Assumptions and deviations

  • Cohort indicator. The study-population covariate of Methods 2.5 is encoded as the binary canonical column ADOLESCENT (1 = obese adolescent, 0 = morbidly obese adult). The Final-model intercept on CL is read off the cohort indicator; ADOLESCENT = 0 selects the morbidly obese adult typical CL of 0.44 L/min and ADOLESCENT = 1 selects the adolescent typical CL of 0.71 L/min at the adolescent reference 104.7 kg with an estimated TBW power of 1.2. The peripheral volume of distribution at TBW = 141.8 kg has the same numerical value 172 L for both cohorts in Table 2; the TBW power exponent X = 3.3 is applied only when ADOLESCENT = 0.

  • Out-of-calibration use. The model is calibrated to two specific patient cohorts: obese adolescents (BMI-for-age >= 85th percentile, 12-18.9 years, 62-149.8 kg) and morbidly obese adults (BMI > 40 kg/m^2, 26-57 years, 112.3-186.3 kg). Applying the model to non-obese subjects, age groups between 19-25 or > 57 years, or extreme weights outside the observed envelope is outside the calibration envelope of the published study and is not recommended without case-specific justification. The Discussion explicitly notes that data of morbidly obese adults cannot be extrapolated to obese children because the duration of obesity is probably influential.

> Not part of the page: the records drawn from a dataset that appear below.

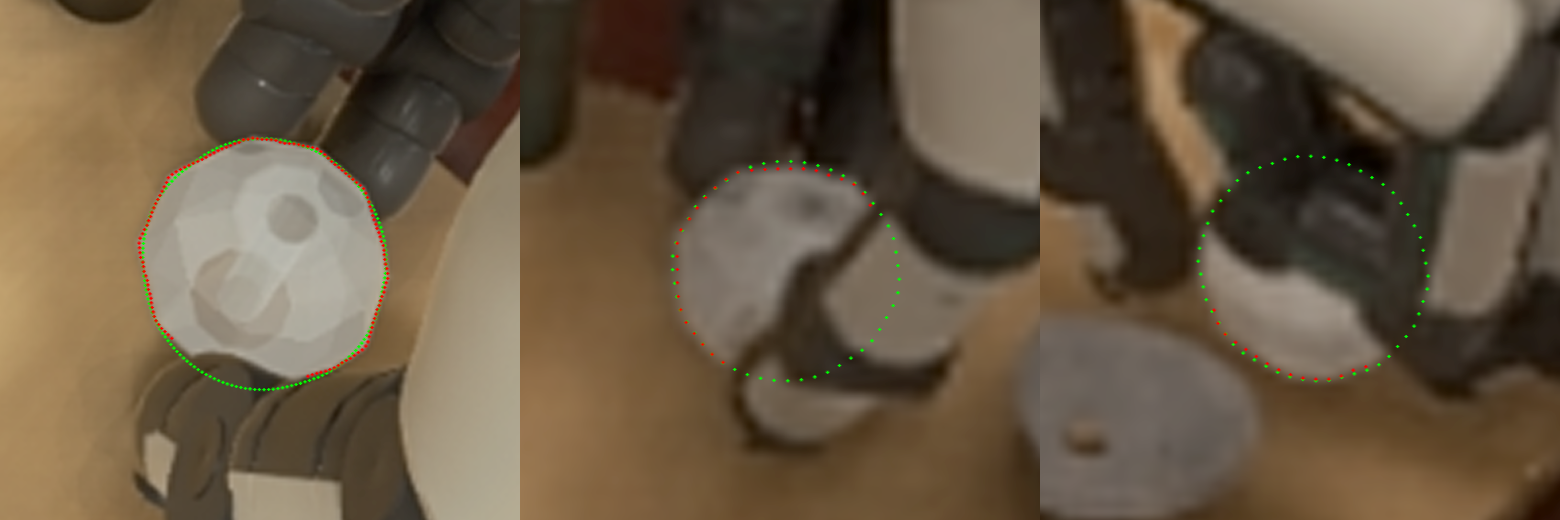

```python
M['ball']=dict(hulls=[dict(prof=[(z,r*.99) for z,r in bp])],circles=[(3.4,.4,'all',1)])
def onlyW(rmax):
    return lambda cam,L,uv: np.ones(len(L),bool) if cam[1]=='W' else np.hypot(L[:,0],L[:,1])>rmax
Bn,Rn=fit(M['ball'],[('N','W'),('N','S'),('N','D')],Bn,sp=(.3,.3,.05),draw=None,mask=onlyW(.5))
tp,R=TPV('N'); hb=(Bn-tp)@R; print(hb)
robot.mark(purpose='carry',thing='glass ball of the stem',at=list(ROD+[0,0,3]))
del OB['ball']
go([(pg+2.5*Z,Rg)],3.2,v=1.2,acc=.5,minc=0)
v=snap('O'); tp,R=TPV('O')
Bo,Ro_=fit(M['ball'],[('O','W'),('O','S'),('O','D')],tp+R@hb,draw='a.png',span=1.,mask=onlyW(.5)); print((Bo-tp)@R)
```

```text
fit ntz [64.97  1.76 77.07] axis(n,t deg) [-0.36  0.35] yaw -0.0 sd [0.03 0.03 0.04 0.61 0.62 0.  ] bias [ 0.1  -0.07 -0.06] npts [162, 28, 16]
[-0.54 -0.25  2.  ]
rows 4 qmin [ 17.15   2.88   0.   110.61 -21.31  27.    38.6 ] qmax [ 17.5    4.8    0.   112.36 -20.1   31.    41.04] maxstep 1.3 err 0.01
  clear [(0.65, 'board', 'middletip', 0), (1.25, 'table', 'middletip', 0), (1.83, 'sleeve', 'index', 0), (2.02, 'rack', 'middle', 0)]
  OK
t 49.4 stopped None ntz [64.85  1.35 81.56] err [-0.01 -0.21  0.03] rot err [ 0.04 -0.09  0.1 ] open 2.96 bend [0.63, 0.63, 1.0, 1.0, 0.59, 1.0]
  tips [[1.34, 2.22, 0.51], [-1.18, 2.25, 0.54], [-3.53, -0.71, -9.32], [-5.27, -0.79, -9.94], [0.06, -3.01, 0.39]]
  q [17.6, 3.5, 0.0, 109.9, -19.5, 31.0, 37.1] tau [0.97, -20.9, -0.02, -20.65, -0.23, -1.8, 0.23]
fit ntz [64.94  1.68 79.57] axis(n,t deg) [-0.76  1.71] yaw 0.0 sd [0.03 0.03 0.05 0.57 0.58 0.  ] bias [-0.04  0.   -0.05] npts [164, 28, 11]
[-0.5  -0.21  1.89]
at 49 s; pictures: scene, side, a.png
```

  • Alternative excess-weight covariate model not implemented. The paper additionally presents an “excess weight” covariate model in Section 3 (Eqs. 6 and 7) that re-parameterises adolescent CL as a combination of allometric scaling on developmental weight WT_for_age_and_length and a separate linear term on excess body weight WT_excess = TBW - WT_for_age_and_length, with Y = 0.00698 (25%) as the estimated linear coefficient. The paper explicitly states that this excess-weight model “was as able as the final covariate model to describe the data in terms of OFV (2488.0 vs. 2487.0; p > 0.05)”; Table 2 labels the TBW-power model as the “Final model” and the excess-weight model as a methodological alternative for future paediatric obesity studies. The Final model is extracted in this package. The excess-weight model requires the additional covariates WT_for_age_and_length and WT_excess (computed via Eqs. 3-5 using the CDC BMI-for-age growth chart at BMI z-score = 0), which are not currently in inst/references/covariate-columns.md; if a downstream user needs the excess-weight parameterisation, a sibling vanRongen_2017_midazolam_excessweight.R model file should be added with those covariates ratified canonically first.

  • No correlation between etas. Van Rongen 2017 Table 2 reports IIVs as CV% on the structural parameters without an OMEGA-block correlation matrix; etas are treated as independent log-normal variates in this implementation. Conversion from CV% to internal variance uses omega^2 = log(CV^2 + 1) as documented in the in-file comments.

  • Single eta on CL across cohorts. The Final-model IIV row of Table 2 lists one CL CV% (21%) rather than separate IIVs per cohort, so the same eta is applied to the cohort-specific typical CL in both adolescents and morbidly obese adults.

  • Demographics in virtual cohort are sampled. The cohort-specific weight ranges and sample sizes match Table 1; the per-subject weights are sampled from clipped Gaussians with the cohort mean and SD, not from the original individual-level data (the paper does not release per-subject demographics).

  • Adult oral + IV semi-simultaneous design simplified for PKNCA. Adults received 7.5 mg oral midazolam at t = 0 followed by 5 mg IV bolus 159 min later. For the NCA chunk we drop the oral dose and the first 159 min of observations so PKNCA sees a clean IV-bolus arm. The oral pharmacokinetics in adults are still simulated; they just are not summarised separately because the paper does not report observed NCA AUC / Cmax values to compare against.